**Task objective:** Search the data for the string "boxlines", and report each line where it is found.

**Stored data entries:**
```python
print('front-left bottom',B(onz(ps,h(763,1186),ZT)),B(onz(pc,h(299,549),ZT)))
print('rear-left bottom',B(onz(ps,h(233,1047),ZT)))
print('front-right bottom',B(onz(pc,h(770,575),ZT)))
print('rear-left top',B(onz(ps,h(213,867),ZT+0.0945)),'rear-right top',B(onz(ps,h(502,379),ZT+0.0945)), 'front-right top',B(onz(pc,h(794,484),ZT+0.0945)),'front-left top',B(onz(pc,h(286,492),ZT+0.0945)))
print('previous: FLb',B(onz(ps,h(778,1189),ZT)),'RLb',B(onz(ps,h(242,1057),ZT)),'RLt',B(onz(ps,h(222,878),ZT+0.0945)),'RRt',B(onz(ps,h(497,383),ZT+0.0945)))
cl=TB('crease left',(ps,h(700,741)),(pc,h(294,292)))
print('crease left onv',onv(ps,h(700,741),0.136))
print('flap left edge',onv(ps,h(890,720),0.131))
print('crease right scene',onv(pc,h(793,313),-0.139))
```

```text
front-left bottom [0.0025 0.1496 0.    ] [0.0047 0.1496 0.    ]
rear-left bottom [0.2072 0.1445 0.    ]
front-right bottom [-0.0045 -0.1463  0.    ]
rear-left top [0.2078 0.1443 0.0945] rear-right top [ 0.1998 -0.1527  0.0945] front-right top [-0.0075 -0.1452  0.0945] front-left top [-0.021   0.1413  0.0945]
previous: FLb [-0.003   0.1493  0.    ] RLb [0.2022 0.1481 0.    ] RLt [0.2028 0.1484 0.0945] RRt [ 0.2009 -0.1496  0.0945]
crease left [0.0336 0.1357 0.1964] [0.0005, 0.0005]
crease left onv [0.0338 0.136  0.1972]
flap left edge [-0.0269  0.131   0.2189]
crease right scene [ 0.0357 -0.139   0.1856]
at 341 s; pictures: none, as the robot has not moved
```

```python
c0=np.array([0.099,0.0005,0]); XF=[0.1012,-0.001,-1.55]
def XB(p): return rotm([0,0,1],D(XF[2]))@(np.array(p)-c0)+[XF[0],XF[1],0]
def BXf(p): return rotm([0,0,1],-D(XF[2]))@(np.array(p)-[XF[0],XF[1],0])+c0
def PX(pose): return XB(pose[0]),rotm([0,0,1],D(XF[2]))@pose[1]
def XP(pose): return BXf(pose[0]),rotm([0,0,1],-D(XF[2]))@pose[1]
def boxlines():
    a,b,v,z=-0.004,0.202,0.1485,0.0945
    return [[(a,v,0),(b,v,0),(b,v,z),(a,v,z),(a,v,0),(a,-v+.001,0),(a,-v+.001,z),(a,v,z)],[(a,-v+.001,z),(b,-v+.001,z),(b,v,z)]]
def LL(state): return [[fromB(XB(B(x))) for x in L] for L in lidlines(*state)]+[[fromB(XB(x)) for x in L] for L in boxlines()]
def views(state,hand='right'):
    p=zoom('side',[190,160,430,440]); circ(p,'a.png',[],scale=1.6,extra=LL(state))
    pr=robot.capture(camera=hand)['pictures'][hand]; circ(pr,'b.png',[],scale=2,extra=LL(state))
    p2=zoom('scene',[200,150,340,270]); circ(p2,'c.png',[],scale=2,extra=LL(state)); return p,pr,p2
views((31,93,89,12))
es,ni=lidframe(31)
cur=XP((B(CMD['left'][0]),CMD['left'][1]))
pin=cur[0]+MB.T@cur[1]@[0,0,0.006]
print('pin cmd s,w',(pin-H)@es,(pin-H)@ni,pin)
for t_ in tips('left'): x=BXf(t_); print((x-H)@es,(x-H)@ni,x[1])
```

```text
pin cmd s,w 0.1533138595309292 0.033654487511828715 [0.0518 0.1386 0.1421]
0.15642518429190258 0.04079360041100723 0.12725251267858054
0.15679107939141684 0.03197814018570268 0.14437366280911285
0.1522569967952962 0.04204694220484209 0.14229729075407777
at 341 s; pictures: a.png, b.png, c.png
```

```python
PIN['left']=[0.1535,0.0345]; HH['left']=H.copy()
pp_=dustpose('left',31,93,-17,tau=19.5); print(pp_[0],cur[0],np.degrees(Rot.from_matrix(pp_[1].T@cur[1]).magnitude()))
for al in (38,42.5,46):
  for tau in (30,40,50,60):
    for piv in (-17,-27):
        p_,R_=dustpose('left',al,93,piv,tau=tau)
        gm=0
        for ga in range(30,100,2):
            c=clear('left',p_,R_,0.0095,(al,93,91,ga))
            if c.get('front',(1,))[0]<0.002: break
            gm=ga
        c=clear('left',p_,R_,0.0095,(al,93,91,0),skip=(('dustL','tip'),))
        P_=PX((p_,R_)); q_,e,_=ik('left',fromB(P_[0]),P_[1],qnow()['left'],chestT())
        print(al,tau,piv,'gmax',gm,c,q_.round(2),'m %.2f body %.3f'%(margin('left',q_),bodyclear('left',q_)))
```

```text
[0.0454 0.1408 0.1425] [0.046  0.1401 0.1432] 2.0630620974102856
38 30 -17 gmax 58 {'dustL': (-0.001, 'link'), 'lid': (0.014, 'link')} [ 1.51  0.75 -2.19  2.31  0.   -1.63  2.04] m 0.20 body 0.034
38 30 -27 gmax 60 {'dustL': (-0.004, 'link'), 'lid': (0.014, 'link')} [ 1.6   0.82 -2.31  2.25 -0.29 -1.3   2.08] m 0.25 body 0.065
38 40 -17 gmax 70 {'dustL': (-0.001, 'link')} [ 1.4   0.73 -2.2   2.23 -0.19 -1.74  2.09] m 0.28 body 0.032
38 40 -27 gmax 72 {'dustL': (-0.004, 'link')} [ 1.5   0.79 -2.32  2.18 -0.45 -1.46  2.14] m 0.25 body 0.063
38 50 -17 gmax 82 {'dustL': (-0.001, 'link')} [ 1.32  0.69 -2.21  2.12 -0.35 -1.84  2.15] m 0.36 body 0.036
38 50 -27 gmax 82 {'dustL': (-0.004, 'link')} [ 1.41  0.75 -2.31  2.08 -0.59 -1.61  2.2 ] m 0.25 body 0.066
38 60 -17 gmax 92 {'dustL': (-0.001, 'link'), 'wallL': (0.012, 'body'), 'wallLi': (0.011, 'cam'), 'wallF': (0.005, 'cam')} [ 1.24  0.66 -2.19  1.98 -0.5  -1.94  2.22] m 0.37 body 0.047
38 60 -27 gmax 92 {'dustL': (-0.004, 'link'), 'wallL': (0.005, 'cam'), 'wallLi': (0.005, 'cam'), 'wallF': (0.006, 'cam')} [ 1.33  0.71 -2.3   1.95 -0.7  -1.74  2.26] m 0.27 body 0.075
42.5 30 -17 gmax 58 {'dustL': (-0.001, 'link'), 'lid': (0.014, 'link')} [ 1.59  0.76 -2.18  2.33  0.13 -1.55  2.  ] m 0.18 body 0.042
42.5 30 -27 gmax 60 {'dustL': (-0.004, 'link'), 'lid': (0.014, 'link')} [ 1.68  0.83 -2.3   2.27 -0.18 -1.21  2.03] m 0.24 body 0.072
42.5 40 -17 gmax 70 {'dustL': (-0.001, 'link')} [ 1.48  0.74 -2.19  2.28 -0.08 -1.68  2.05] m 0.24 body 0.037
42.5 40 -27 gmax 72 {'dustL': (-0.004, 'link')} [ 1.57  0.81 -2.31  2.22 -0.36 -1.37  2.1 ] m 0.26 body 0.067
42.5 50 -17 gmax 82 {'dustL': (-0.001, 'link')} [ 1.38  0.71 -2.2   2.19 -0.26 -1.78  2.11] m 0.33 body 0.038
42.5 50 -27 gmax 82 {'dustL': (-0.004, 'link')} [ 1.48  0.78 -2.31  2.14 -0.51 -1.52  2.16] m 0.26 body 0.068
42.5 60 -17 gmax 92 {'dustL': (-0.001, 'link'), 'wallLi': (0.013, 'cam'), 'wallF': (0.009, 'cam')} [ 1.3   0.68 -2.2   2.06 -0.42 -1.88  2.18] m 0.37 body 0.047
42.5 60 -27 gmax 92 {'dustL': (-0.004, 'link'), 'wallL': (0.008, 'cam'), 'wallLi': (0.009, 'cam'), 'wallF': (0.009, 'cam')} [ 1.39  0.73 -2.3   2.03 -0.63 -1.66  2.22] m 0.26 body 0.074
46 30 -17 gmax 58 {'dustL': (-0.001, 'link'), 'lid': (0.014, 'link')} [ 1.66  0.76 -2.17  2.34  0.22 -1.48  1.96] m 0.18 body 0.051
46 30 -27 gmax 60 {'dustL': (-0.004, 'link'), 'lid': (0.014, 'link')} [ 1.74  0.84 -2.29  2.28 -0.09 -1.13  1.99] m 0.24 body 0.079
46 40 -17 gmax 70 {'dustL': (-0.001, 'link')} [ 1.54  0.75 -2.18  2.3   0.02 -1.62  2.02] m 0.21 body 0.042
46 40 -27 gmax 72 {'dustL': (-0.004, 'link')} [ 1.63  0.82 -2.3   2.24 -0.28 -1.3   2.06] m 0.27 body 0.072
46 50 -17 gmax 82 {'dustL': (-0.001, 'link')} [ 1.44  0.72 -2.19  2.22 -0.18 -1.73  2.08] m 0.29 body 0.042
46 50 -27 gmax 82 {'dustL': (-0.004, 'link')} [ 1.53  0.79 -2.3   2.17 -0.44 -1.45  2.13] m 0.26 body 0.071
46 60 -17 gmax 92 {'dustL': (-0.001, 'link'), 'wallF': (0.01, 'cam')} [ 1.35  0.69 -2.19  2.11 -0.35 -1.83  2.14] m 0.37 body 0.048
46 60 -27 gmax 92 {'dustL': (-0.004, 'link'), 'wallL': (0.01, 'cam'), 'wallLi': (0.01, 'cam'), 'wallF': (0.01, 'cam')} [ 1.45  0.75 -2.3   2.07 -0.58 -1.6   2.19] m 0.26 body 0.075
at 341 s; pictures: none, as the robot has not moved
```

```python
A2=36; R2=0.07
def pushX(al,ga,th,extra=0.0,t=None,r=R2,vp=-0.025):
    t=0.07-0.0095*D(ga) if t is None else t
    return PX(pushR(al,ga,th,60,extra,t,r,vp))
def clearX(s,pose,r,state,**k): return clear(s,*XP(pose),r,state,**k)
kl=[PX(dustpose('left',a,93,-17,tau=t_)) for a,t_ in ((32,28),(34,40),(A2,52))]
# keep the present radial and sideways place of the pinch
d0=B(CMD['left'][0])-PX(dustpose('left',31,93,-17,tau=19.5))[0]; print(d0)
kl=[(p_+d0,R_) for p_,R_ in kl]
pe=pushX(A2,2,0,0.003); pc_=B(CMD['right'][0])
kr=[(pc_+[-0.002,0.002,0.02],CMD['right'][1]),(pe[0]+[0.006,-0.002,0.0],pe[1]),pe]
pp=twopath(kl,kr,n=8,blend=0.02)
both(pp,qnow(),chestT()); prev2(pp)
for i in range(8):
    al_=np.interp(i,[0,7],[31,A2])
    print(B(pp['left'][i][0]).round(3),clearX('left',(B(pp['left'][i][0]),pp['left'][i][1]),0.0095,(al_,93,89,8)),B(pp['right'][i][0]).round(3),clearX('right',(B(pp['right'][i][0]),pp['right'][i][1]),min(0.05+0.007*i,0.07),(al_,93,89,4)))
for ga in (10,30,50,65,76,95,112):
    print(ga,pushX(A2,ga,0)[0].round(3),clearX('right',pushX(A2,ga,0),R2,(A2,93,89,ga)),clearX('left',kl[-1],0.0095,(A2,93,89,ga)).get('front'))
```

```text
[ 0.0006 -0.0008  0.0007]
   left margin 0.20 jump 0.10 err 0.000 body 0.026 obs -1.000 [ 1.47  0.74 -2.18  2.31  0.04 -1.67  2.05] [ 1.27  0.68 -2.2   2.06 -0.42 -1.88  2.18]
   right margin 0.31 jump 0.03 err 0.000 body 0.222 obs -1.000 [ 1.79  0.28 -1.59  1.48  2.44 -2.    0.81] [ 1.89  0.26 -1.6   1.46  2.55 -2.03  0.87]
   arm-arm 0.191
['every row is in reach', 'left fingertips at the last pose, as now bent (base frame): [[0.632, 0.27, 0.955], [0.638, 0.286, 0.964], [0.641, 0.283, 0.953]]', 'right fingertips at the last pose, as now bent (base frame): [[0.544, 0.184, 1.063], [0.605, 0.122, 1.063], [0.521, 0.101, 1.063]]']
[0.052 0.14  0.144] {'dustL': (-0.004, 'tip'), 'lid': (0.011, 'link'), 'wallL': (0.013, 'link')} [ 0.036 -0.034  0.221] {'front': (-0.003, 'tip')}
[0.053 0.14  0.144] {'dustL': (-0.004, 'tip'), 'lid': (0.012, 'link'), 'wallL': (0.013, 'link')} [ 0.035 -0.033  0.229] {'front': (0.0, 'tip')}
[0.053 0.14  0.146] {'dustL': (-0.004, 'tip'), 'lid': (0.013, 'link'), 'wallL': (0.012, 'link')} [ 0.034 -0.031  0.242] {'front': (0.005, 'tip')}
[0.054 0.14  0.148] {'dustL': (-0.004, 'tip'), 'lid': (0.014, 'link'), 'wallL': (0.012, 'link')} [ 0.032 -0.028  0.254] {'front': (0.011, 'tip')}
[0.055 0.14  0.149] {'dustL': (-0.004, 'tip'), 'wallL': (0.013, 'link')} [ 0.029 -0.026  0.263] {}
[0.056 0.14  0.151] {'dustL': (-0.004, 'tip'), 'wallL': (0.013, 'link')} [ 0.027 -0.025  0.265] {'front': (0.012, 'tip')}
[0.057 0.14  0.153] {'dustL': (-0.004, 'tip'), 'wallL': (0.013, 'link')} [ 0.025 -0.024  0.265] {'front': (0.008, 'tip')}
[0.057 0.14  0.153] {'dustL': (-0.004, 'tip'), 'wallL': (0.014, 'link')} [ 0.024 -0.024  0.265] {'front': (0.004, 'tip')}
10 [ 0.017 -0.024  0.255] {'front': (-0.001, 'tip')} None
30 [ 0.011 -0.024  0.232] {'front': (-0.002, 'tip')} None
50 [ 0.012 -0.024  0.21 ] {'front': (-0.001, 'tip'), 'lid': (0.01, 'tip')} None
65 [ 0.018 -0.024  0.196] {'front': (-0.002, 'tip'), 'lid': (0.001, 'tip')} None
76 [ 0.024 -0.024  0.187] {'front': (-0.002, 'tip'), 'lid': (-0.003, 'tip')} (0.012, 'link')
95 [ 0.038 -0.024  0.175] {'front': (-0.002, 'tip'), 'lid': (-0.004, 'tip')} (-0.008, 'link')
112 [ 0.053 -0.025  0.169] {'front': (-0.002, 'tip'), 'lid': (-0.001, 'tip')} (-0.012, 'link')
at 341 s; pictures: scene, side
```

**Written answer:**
def boxlines():
def LL(state): return [[fromB(XB(B(x))) for x in L] for L in lidlines(*state)]+[[fromB(XB(x)) for x in L] for L in boxlines()]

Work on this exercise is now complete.